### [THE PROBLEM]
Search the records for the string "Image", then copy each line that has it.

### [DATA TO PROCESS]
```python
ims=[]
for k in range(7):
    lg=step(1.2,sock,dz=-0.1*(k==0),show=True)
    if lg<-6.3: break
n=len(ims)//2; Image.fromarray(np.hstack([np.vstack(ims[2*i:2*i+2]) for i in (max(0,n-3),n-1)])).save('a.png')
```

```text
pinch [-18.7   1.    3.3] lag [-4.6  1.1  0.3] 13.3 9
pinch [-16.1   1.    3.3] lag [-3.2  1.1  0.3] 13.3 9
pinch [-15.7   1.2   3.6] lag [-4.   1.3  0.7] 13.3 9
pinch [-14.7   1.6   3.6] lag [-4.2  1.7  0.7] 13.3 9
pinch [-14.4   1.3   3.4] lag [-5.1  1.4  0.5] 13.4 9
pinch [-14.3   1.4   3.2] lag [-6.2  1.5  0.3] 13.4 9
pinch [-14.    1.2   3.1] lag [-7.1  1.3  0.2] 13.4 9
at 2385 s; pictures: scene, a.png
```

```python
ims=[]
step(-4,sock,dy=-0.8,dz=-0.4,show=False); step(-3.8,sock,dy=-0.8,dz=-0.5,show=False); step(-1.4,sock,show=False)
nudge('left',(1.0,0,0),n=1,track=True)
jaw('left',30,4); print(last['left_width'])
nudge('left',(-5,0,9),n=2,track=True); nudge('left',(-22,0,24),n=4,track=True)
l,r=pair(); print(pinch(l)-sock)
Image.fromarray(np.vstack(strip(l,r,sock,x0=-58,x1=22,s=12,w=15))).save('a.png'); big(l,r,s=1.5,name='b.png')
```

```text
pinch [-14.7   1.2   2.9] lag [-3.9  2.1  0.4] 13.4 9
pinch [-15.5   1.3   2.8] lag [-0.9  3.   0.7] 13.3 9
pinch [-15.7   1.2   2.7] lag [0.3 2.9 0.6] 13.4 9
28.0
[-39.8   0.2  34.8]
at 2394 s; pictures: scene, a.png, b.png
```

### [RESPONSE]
n=len(ims)//2; Image.fromarray(np.hstack([np.vstack(ims[2*i:2*i+2]) for i in (max(0,n-3),n-1)])).save('a.png')
Image.fromarray(np.vstack(strip(l,r,sock,x0=-58,x1=22,s=12,w=15))).save('a.png'); big(l,r,s=1.5,name='b.png')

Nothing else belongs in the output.